Helen Louisa Howden was born on 9 March 1859, the daughter of Mary Elizabeth Shaw Stewart and her husband, James Howden, a chartered accountant with Borthwick and Howden. The family lived at 90 Manor Place in Edinburgh's west end. In 1888, she married George Kerr in Corstorphine

She and her husband became involved in the Edinburgh Social Union (ESU), trying to provide affordable housing for students. They were closely linked to Patrick Geddes in these ventures. In 1896 they purchased 22 flats at Campbells Close in Edinburgh's Old Town. The town Council showed great confidence in the ESU handing over control of blocks at Tron Square, High School Yards, Potterrow and Portsburgh Square. By 1901 they controlled 24 blocks. In 1889 she took on the unusual role, for a woman at that time, as Superintendent of Housing. In 1902, she met with Octavia Hill to discuss social housing in Edinburgh.
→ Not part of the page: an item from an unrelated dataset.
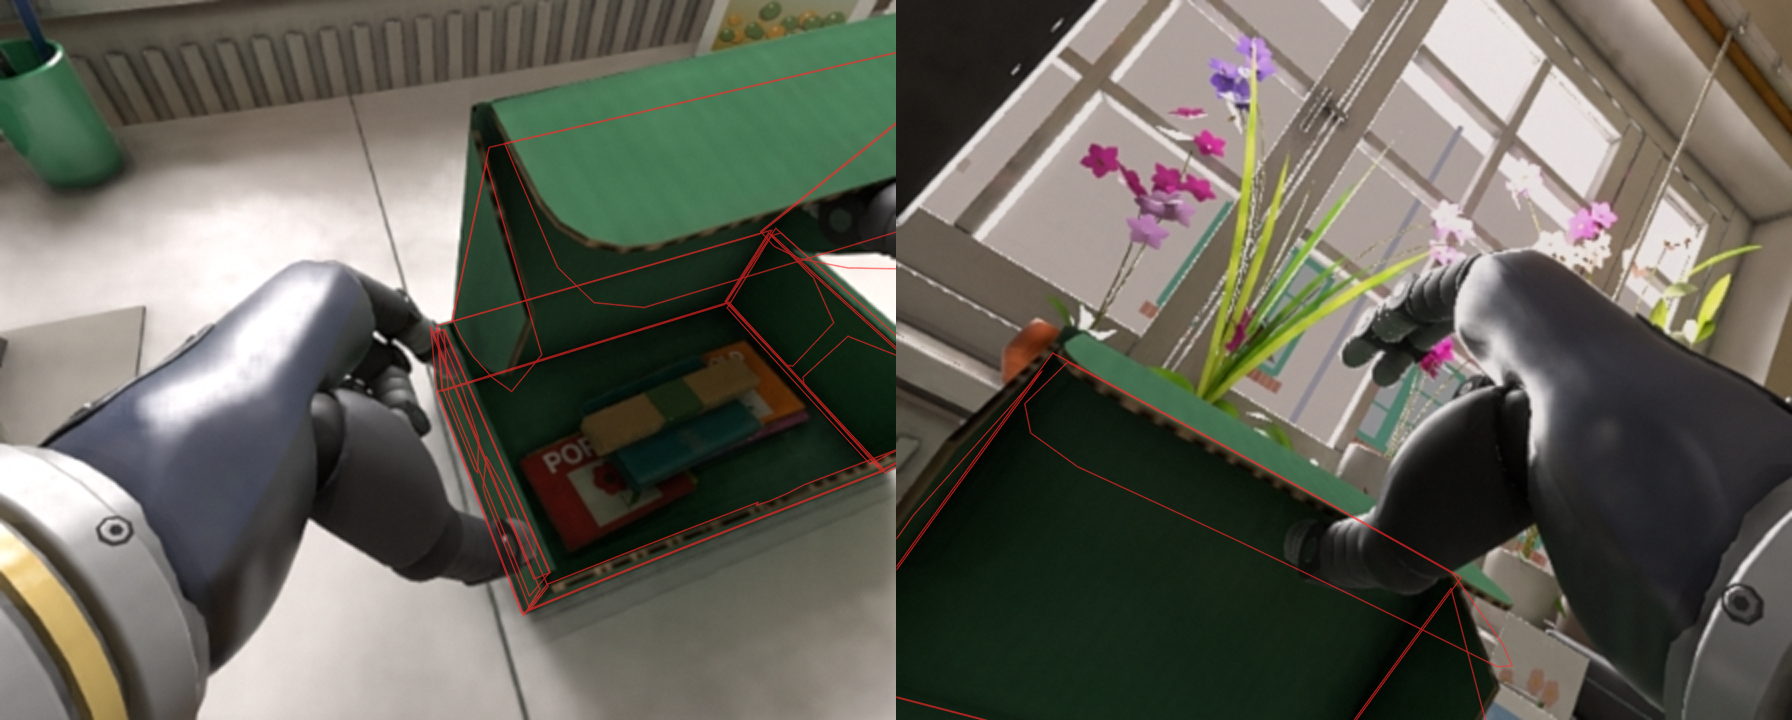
In 1907, she submitted a report to the Royal Commission on the Poor Laws and Relief of Distress, then in 1912, she was appointed to the Royal Commission on the Housing Conditions of the Industrial Population of Scotland Rural and Urban. and was the only woman member. The previous Housing Conditions Commission in 1885 had had no women members.

The Women's Committee on House Planning in Scotland was chaired by Kerr in 1918. Its members included Mary Burns Laird and Catherine Hogg Blair.

The Committee had been established by the Secretary for Scotland, Robert Munro, with the purpose of inspecting houses and making recommendations from the housewife's point of view. In 1920, the University of Edinburgh awarded her an honorary doctorate (LLD) for her contributions to social reform.

From 1891, she lived at 6 St Colme Street, a large Georgian townhouse on the Moray Estate in western Edinburgh.

By the 1920s, she worked closely with Elizabeth Haldane, sister of Sir William Haldane, and Mary Maclagan in the improvement of housing across the UK. In 1921, she helped to establish the Nursing Committee at Edinburgh Royal Infirmary, and also helped to establish the Astley Ainslie Trust.

==Death==
She died in Edinburgh on 8 February 1940, aged 80. She is buried with her husband facing "Lords Row" on the western edge of Dean Cemetery.

==Publications==

- Social Conditions of Provincial Towns (1912)
- The Path of Social Progress (1912)

==Family==

Kerr's husband George was a doctor who trained at the University of Oxford. The Kerr family were rich from Newfoundland fishing companies. The couple initially lived at Gogar House in Midlothian, west of Edinburgh.

Her sister-in-law, Mary Kerr, of 9 Great Stuart Street, was also involved in many of the ventures.